きょうの蹄音競馬にまつわるちょっといい話

2013.9.1

ようこそいらっしゃいませ。

8月30日、社台スタリオンステーションで繋養されていたトウカイテイオーが急性心不全のため亡くなりました。

トウカイテイオーは、無敗の三冠馬シンボリルドルフの初年度産駒で、きれいな流星が顔に刻まれていたこともあり早くから皇帝2世として期待を集めた馬でした。

トウカイテイオーは1990年12月にデビュー。シクラメンSと連勝し、その期待は高まりを魅せていきます。翌1991年はまさにトウカイテイオーの年でした。無敗で皐月賞を制覇すると、単勝1.6倍の圧倒的指示を受けたダービーでは単枠指定の大外20番枠からの発走もダービーポジションから直線で他馬を抜き去り父シンボリルドルフにつぐ無敗のダービー馬に輝きました。

トウカイテイオーはレースだけでなく骨折とも闘った馬でした。

ダービー後に右後肢の骨折が判明し菊花賞を断念。

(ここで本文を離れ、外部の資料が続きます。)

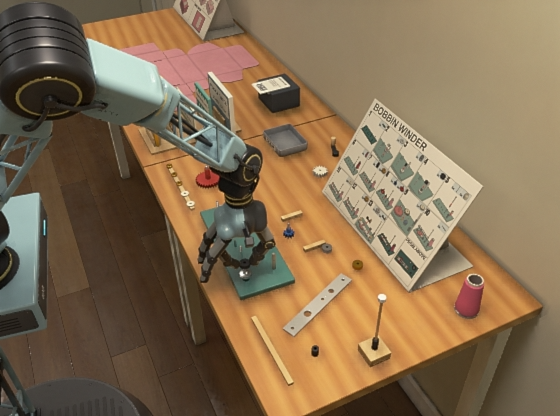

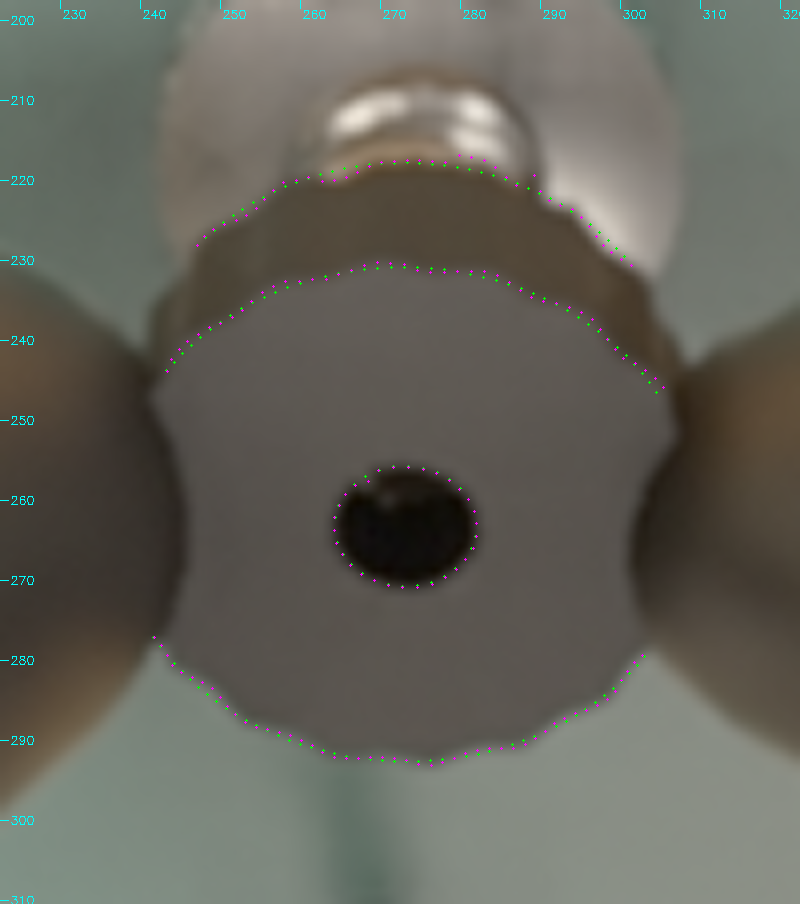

4歳時、骨折明けの大阪杯を持ったままで完勝し復帰するも、メジロマックイーンとの激突となった天皇賞(春)後に再び骨折が判明。休養後に挑んだ天皇賞(秋)ではレッツゴーターキンの7着に敗れてしまい、次走のジャパンカップは5番人気でレースを迎えることとなりました。

この年のジャパンカップは国際G1となって初のレースでした。全欧年度代表馬に全豪年度代表馬、英ダービー馬と豪華なメンバーが揃う中、トウカイテイオーは直線で前を走るナチュラリズムをクビ差とらえ優勝。東京競馬場の17万人の観衆を熱狂の渦に巻き込みます。

完全復活と思われていたトウカイテイオーでしたが、有馬記念では11着と大敗。その翌年再び骨折が判明し、長期休養を余儀なくされました。

トウカイテイオーの祖母トウカイミドリも大きな怪我を克服した馬でした。未勝利戦を勝ったあとのエリカ賞を走り、その後の調教中にヒザを骨折。自力で寝起きできないほどの大怪我で予後不良の診断がくだされるも、所有する内村正則さんの生かしたい想いが関係者に通じ、治療がつづけられ激痛で眠れないほどの状態から奇跡的な回復を魅せたのでした。

トウカイミドリはその後繁殖入りし、オークス馬トウカイローマン、そしてトウカイテイオーへとつながるトウカイナチュラルらをこの世に送り出していきます。

オーナーの内村正則さんの想いによって生かされた祖母トウカイミドリの精神力が再びトウカイテイオーに宿ったのは1993年の有馬記念でした。前年の有馬記念からの1年ぶりとなるレースでトウカイテイオーは、菊花賞馬ビワハヤヒデを捉え優勝。不屈の闘志で、常識をくつがえすレースを魅せたのでした。この長期休養明けG1制覇は、最長期間記録としていまなお破られていません。

トウカイテイオーは25歳でした。安らかに眠ってください。